Uno de los más comunes es el padre entrenador, el que da instrucciones y dirige desde la grada. También está el padre directivo, el que ‘decide’ la convocatoria y quiénes deben ser los titulares. ¿Qué decir del padre ‘hooligan’? El que falta al respeto a árbitros y rivales. ¿Y el padre fantasma? No hay discusión posible: su hijo es el crack del equipo, no hace nada mal. El padre espía no se pierde ni un entrenamiento y traslada la información que más le conviene. Aunque parezca imposible, también hay padres normales: respetan y animan.
Todos ellos tienen algo en común: son padres. Actúen mejor o peor, los que están en el campo (o fuera) son sus hijos. Y eso no lo va a cambiar nadie.
A Villarreal llegaron un puñado de padres incondicionales. Ellos también jugaron el partido. Ellos también merecieron la clasificación. Apoyaron, cantaron, gritaron, protestaron, se levantaron, pero nunca se resignaron. Uno reclamó atención a su hijo en la prórroga y así se lo hizo saber voceando su nombre. Otra era la que iniciaba los cánticos (y el resto le seguía). Otro se enfadó mucho con el árbitro por no pitar un posible penalti a Kevin. Otro lo vivió en silencio (la procesión va por dentro). Otro quería saltar al campo para hacer la foto (no le dejaron).
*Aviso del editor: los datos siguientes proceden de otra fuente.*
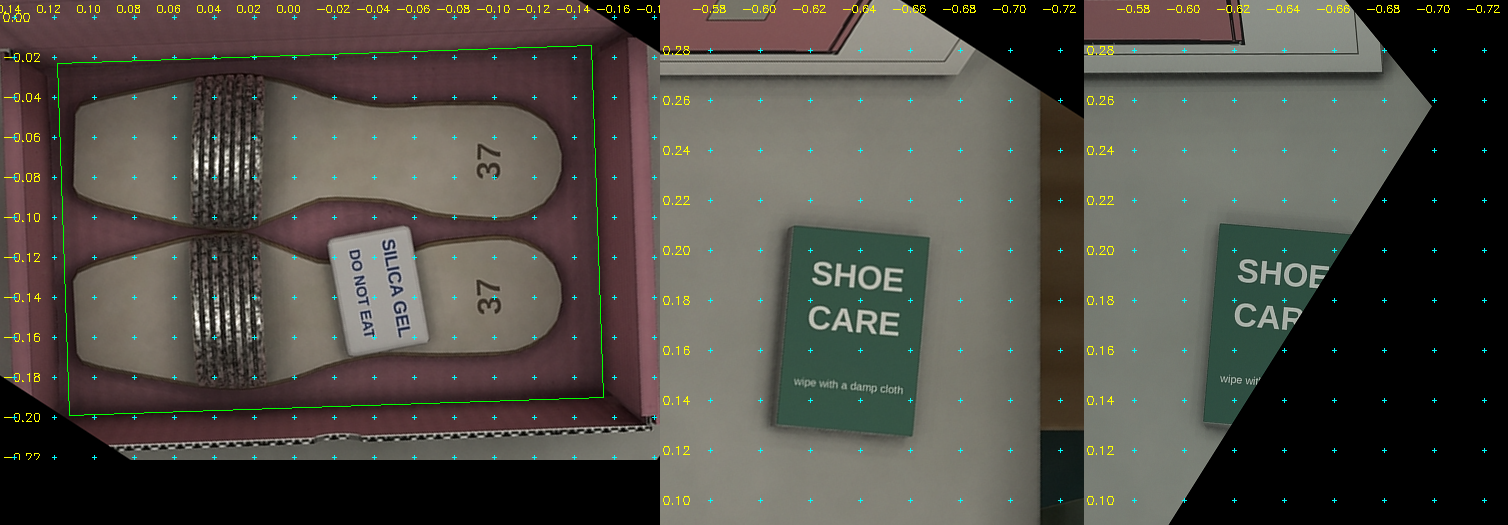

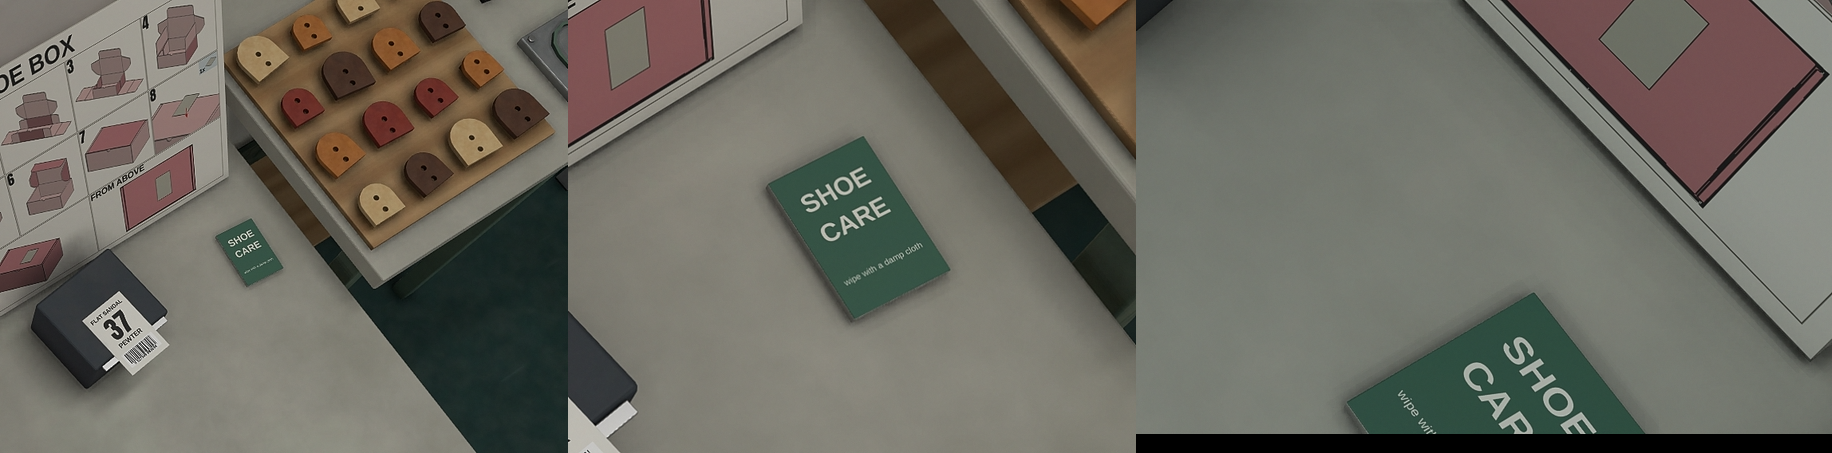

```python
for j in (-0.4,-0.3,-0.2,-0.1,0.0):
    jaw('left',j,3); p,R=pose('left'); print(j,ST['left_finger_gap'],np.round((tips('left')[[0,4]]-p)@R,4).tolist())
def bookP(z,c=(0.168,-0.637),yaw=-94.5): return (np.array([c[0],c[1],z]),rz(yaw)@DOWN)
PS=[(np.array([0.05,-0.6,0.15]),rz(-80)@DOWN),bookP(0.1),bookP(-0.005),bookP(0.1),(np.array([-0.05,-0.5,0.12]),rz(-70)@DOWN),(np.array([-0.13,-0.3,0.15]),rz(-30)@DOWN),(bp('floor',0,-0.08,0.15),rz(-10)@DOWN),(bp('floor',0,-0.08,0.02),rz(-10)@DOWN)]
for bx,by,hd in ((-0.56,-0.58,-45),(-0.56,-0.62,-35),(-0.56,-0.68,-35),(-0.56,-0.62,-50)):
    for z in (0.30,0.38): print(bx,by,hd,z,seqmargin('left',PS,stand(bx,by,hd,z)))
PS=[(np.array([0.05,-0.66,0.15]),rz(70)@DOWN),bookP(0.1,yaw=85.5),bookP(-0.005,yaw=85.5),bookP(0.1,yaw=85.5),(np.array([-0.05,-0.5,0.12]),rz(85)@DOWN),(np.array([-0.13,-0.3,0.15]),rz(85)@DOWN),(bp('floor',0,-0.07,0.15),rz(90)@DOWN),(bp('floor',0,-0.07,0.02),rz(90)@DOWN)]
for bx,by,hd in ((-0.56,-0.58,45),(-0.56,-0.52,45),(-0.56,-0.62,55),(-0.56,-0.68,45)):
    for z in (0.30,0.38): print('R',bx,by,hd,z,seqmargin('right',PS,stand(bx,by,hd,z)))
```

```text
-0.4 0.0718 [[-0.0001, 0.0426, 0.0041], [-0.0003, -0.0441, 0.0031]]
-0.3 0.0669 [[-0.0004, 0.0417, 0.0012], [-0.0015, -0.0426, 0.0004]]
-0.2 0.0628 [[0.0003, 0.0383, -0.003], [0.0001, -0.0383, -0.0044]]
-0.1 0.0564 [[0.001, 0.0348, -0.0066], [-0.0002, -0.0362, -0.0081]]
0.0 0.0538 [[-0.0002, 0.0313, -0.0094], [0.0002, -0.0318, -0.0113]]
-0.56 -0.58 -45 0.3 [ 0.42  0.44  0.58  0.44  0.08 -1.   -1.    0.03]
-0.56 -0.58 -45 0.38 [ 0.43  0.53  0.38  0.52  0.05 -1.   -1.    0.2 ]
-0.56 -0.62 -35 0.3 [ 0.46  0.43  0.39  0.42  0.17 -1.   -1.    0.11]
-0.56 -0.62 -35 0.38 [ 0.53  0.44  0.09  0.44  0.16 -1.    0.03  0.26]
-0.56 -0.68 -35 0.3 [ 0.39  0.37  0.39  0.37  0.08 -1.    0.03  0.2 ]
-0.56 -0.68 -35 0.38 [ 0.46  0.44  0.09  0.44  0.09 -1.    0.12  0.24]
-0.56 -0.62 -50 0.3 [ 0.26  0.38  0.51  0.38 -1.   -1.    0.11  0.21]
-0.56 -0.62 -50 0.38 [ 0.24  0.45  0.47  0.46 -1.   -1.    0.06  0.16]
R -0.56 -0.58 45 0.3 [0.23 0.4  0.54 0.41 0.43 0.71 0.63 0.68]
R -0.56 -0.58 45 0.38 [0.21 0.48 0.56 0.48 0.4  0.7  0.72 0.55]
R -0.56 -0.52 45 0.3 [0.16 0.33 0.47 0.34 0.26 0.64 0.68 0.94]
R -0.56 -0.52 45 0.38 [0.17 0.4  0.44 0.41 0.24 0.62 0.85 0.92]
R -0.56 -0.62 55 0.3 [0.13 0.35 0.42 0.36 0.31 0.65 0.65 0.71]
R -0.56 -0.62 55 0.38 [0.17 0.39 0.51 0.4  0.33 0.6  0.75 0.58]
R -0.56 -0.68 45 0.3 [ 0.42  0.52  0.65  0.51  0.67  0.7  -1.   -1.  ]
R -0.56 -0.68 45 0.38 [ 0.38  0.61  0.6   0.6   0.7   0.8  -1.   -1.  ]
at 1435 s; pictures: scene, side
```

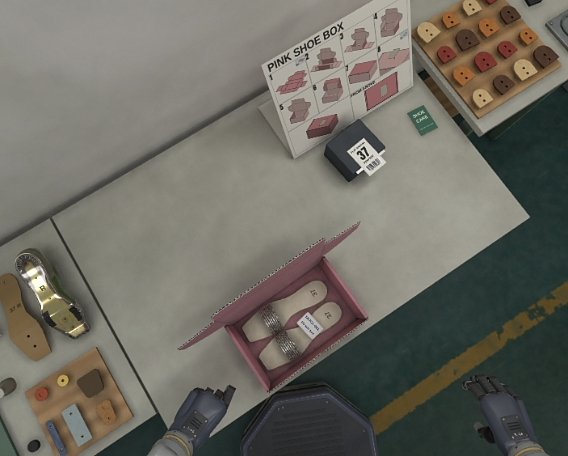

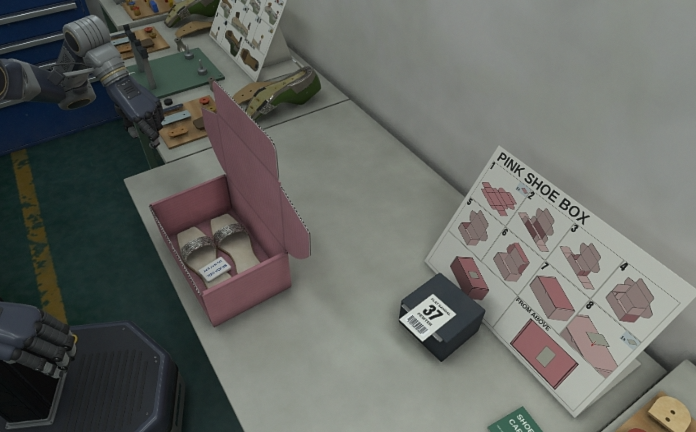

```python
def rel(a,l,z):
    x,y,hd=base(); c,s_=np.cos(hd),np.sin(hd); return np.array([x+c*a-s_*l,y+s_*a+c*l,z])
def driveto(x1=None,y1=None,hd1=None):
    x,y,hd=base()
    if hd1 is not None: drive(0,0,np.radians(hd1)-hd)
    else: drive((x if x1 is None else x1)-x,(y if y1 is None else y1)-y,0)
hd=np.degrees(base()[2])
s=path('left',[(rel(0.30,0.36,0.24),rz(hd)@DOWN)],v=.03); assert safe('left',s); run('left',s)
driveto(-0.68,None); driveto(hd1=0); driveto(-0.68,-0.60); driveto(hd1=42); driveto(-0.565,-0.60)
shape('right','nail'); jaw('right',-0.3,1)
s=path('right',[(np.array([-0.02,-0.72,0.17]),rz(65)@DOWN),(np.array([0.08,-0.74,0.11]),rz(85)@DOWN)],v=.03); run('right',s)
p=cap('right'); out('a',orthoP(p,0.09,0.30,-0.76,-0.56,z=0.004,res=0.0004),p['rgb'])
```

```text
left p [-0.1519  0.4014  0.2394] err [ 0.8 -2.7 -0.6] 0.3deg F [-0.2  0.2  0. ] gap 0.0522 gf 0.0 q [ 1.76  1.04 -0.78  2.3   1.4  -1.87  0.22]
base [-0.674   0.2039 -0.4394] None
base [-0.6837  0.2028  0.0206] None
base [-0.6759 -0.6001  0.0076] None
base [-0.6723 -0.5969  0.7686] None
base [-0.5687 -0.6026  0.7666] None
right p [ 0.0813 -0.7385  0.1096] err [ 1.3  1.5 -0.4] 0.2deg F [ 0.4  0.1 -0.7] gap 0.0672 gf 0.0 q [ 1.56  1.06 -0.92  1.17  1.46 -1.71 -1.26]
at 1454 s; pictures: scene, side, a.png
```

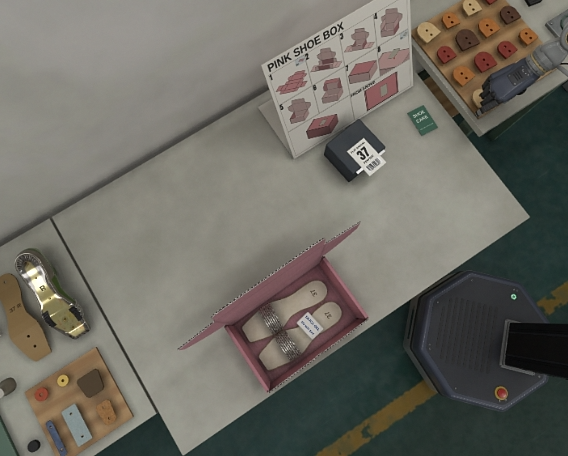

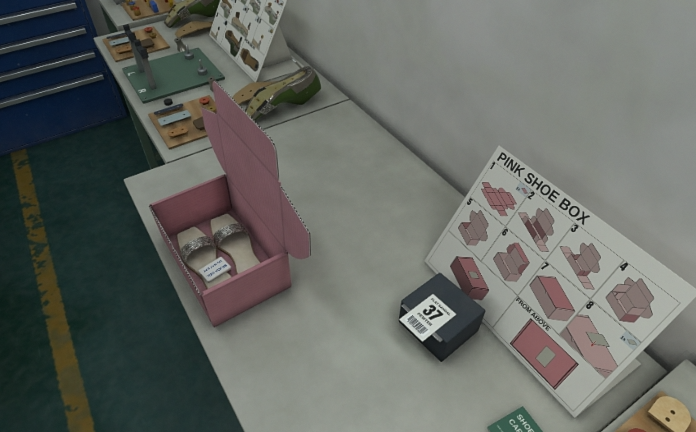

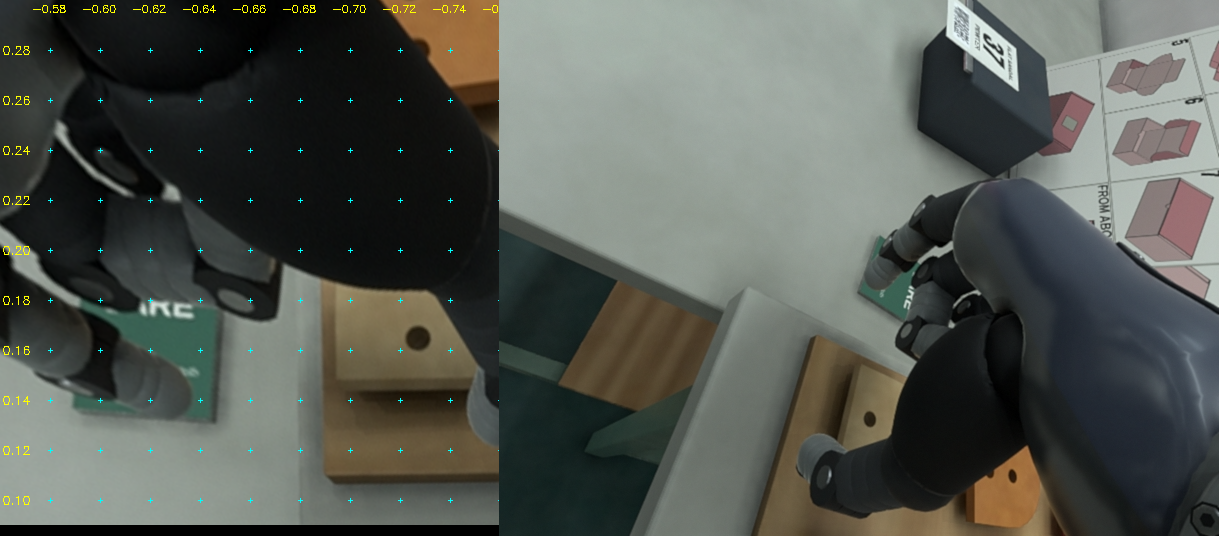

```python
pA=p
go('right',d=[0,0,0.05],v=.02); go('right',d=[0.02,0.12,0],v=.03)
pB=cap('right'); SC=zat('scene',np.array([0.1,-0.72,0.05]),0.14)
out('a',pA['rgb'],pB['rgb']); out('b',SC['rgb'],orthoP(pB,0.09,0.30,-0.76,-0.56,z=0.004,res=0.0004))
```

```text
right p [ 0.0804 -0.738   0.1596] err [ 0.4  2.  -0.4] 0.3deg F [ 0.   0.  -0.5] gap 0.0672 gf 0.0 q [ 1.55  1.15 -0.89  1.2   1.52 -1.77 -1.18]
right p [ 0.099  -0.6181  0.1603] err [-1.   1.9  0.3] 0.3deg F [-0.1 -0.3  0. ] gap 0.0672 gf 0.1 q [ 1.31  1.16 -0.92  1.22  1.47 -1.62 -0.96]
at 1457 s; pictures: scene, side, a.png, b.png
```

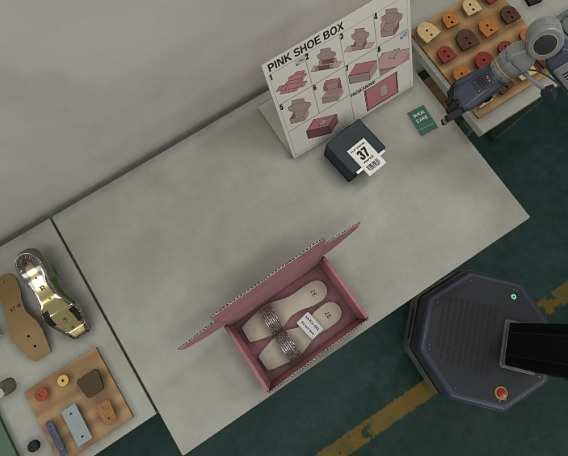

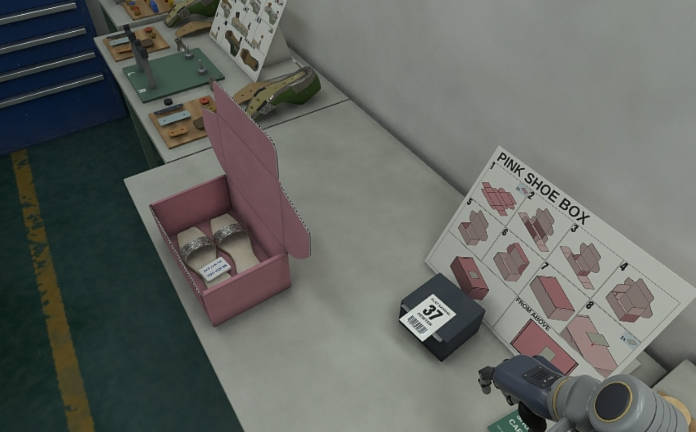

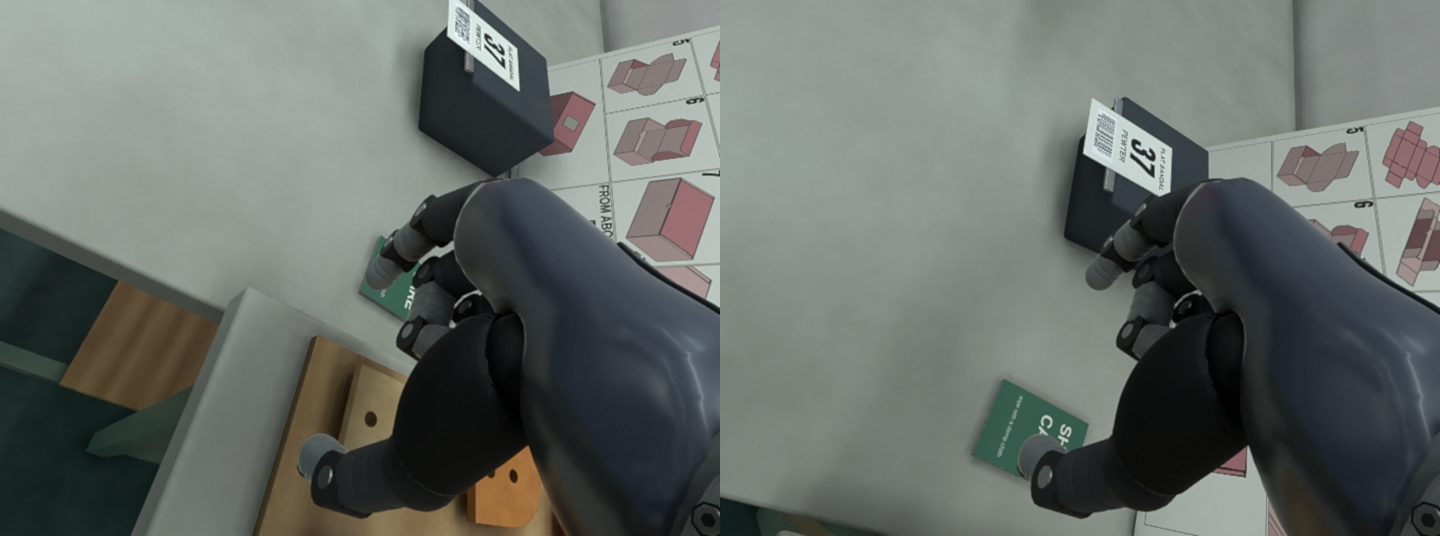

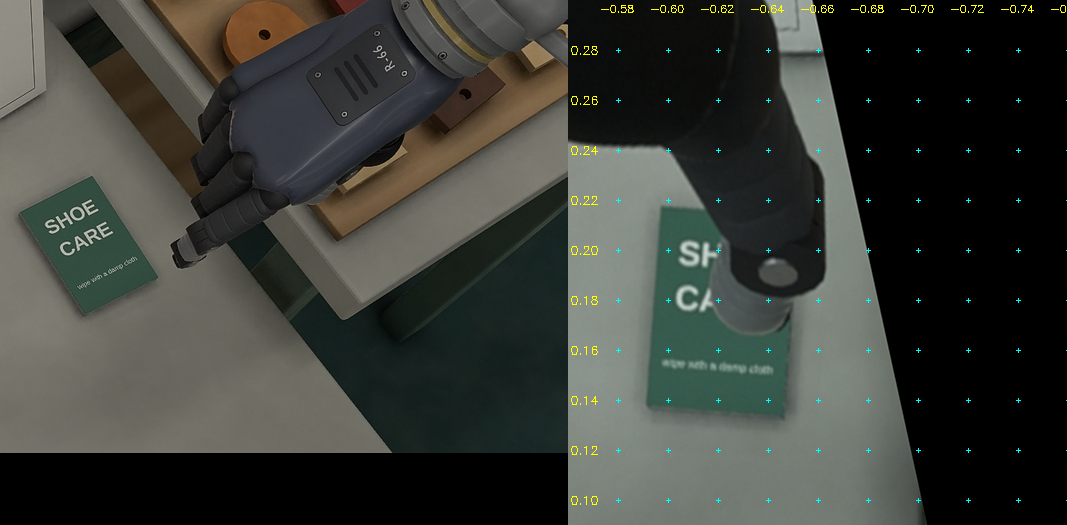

Todos sufrieron, todos creyeron y todos, exteriorizándolo más o menos, se emocionaron. A 1.000 kilómetros de casa, ante una cantera referencia en España pero compitiendo como jabatos, sus hijos lo habían vuelto a hacer. La foto de celebración con sus padres orgullosos detrás representa lo que es este equipo: una familia. Va por vosotros, papás.